MÖNCHENGLADBACH Michael Cuisance war in der vergangenen Saison der große Aufsteiger bei Borussia Mönchengladbach. 26 Pflichtspieleinsätze hatte der 18-Jährige in seiner ersten Bundesliga-Saison, er nutzte die Chance, die die Verletzungsmisere der Borussen bot. Nun gibt es keine Verletzten mehr, die Konkurrenz im zentralen Mittelfeld ist groß und Cuisance, nun 19 Jahre alt, hat bisher nur wenige Einsatzminuten bekommen. Im Gespräch ist er trotzdem: Er wird mit Frankreichs Spitzenklub Paris Saint-Germain in Verbindung gebracht. Dort ist der deutsche Trainer Thomas Tuchel auf der Suche nach einem Nachfolger von Thiago Motta, der aufgehört hat.
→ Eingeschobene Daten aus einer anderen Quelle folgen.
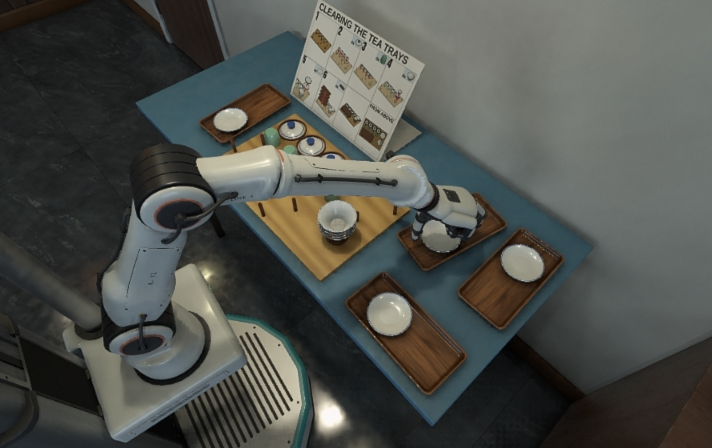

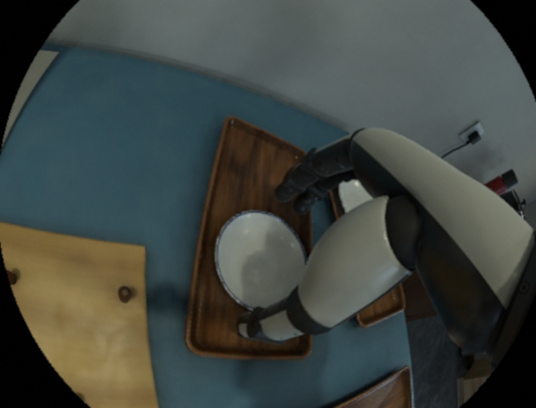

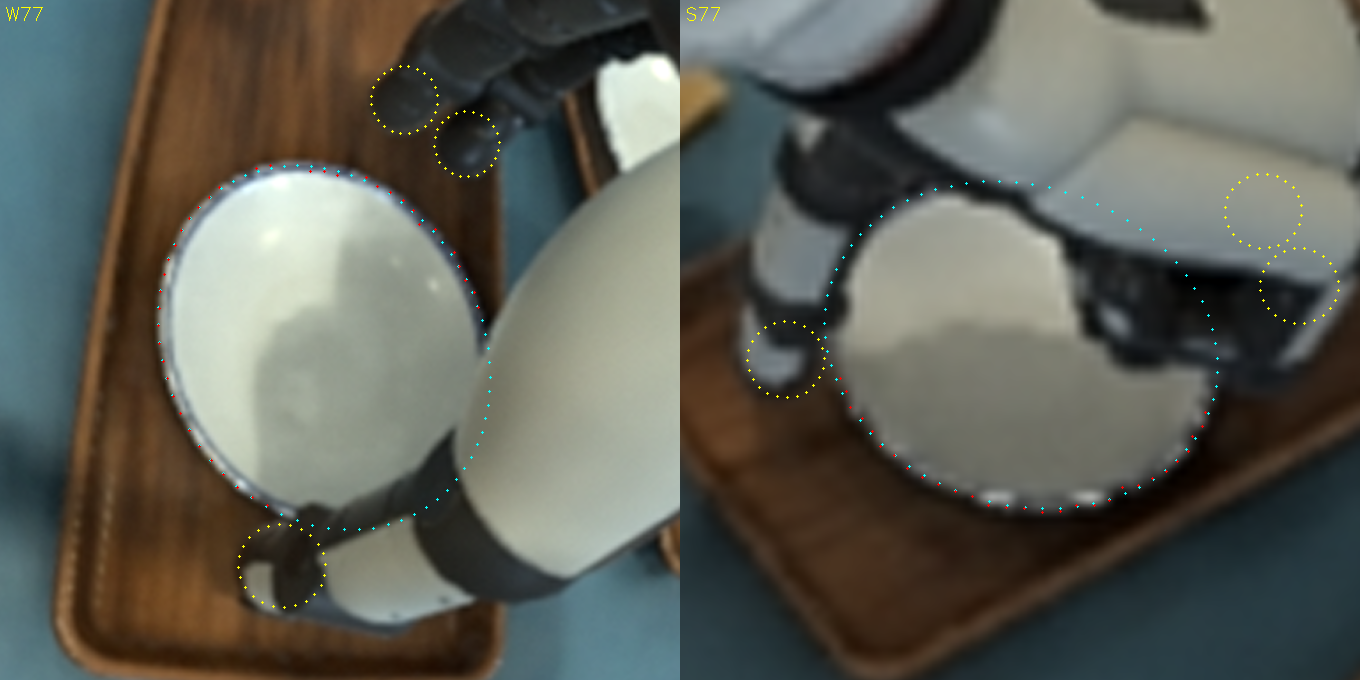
Bei Gladbachs Sportdirektor Max Eberl ist das Ganze auch nur als Gerücht angekommen, konkrete Anfragen aus Frankreich gibt es nicht. Ohnehin kann er die Geschichte entspannt angehen, hat er doch längst mit Cuisance bis 2023 verlängert. Was bedeutet: Wer den Hochbegabten haben will, wird viel mehr zahlen müssen, als die vom Portal transfermarkt.de geschätzte Ablösesumme von 7,5 Millionen Euro. So oder so wäre es ein Geschäft mit fast komplettem Gewinn: Eberl holte Cuisance 2017 für 250.000 Euro aus Nancy. „Unser Plan ist aber nicht, interessante Spieler für Top-Klubs zu haben, sondern Talente zu finden, sie zu entwickeln und mit ihnen sportlichen Erfolg bei Borussia zu haben. Dass sie dann im Schaufenster stehen, ist logisch“, sagt Eberl.
2012 ging Marco Reus für 17,1 Millionen Euro zu Borussia Dortmund, 2014 wechselte Marc-André ter Stegen für zwölf Millionen Euro zum FC Barcelona, 2016 überwies der FC Arsenal 45 Millionen Euro für Gra- nit Xhaka. 2012, als Borussia Vierter wurde, entschwand in Reus, Dante und Roman Neustädter die gesamte zentrale Achse. Nun sind Spieler wie der aktuelle Top-Torschütze der Bundesliga, Thorgan Hazard, stets im Fokus der großen Vereine. „Aber wir sind inzwischen so weit, dass wir Thorgan im Sommer nicht verkaufen mussten“, sagt Eberl. Dass Borussia indes ein „Ausbildungsverein“sei, dagegen wehrt er sich: „Wir sind eher ein Karriereverein.“
Hazard, aber auch Cuisance, gehören zu „vielen interessanten Spielern, die wir haben“, sagt Eberl. „Interessant“bedeutet unter Umständen: viel Geld. „Zu unserer Idee gehört auch, dass wir sportlichen Erfolg in Form von Transfererlösen haben, die wir dann ins Team investieren“, sagt Eberl.
Man könnte es strategische Transfers nennen. Wie im Sommer, als Borussia den Dänen Jannik Vestergaard für 25 Millionen Euro an Southampton verkaufte. Eberl holte dafür Mittelstürmer Alassane Plea, der ein wesentlicher Erfolgsfaktor in dieser Saison ist. Eberls Formel: Erfolg haben, Erfolg zu Geld und Geld zu Erfolg machen.